Using the o365 APIs and ADAL to Send Email from an Unattended Process

UPDATE: We just posted a blog on a new and better way to do this! Check out the blog post at https://blogs.msdn.com/b/exchangedev/archive/2015/01/22/building-demon-or-service-apps-with-office-365-mail-calendar-and-contacts-apis-oauth2-client-credential-flow.aspx and use that method going forward.

One of the things you frequently want to do in your custom applications is send out emails. Historically this could be solved by using an SMTP server you have on site, using Exchange Web Services with an Exchange server either on prem or in the cloud, using a public SMTP service, etc. As I was thinking about this recently I of course thought, wow, I should just do this using the new o365 APIs. This proved a little more challenging that I was originally expecting so I figured I’d blog about it here and try and lower another barrier of use. 
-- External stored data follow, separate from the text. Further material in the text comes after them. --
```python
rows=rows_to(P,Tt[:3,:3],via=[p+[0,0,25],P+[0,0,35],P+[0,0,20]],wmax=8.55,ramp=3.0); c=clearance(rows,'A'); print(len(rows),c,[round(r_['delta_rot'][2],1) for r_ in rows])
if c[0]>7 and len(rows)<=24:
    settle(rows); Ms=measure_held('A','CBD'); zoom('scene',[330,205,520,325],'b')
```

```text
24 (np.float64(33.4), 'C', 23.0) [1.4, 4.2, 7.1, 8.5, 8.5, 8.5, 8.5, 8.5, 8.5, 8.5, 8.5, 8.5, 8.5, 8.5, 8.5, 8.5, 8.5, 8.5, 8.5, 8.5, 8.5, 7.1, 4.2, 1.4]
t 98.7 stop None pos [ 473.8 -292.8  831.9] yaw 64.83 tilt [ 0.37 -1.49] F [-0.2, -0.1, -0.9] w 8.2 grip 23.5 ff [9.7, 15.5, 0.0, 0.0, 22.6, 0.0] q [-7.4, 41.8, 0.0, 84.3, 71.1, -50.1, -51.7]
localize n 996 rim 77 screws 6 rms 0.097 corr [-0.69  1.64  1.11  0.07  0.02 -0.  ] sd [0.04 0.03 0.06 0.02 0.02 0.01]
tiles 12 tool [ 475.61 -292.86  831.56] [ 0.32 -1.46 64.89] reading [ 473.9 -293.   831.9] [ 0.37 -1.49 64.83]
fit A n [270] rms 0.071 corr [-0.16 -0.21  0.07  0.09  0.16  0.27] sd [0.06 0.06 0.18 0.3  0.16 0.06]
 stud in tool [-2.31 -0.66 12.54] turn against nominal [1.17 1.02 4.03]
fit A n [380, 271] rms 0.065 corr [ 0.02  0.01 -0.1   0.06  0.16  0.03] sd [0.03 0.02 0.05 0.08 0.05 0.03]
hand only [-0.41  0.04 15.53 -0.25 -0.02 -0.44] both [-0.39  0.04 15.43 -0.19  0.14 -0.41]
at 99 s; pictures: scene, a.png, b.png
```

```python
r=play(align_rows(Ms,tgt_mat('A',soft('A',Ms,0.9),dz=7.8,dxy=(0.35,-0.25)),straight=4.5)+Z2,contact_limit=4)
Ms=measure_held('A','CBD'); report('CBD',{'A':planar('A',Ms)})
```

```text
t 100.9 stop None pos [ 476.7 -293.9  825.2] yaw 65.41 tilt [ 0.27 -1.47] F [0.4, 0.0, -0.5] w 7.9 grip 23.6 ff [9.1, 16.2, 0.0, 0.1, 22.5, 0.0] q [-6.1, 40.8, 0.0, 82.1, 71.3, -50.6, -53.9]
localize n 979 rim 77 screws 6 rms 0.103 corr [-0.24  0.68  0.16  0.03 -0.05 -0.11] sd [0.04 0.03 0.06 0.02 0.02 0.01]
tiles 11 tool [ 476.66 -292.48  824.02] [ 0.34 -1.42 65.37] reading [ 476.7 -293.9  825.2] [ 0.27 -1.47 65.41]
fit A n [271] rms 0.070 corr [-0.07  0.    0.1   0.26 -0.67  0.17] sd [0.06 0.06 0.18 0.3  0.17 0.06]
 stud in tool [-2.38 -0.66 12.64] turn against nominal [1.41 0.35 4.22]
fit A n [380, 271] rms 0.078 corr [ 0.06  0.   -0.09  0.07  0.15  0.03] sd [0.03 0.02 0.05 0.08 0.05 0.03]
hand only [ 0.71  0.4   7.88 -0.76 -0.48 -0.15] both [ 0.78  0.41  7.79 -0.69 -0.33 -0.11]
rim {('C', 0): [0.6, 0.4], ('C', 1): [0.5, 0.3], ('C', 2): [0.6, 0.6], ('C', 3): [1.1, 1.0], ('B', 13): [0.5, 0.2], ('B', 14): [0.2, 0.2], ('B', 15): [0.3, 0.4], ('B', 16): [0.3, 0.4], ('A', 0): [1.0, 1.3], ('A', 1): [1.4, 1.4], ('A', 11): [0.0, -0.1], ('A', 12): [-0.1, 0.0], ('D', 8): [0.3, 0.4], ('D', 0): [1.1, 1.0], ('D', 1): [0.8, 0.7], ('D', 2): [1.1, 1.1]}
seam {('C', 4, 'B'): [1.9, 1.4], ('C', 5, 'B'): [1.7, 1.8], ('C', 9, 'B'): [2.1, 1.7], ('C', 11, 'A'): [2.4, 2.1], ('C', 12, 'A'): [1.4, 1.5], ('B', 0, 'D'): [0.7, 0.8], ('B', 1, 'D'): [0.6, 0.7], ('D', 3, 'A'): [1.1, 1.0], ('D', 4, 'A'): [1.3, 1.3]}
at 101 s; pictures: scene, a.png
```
I haven’t actually written anything on using the o365 APIs and email yet (although I’m thinking about another little sample app for it like I did with the OneDrive browser…let me know in the comments if this is of any interest to you). The o365 APIs for working with email (so far) has actually been refreshingly easy…not as full featured as Exchange Web Services, but honestly a lot easier for the common tasks. The real challenge in getting this going actually was more on the authentication side – getting the application authenticated and able to use a mailbox. We do have a sample out on github that I was originally looking at that talks about an application getting an access token and using that to impersonate a user (https://msdn.microsoft.com/en-us/library/azure/dn499820.aspx#BKMK_Server). Unfortunately that scenario assumes you have a user that’s already authenticated to your application so you can use that access token; that’s not going to be the case with a typical unattended console type application. Then there was an app that uses an application token instead of a user token (https://github.com/AzureADSamples/Daemon-DotNet), but that doesn’t help either because an app doesn’t have a mailbox. 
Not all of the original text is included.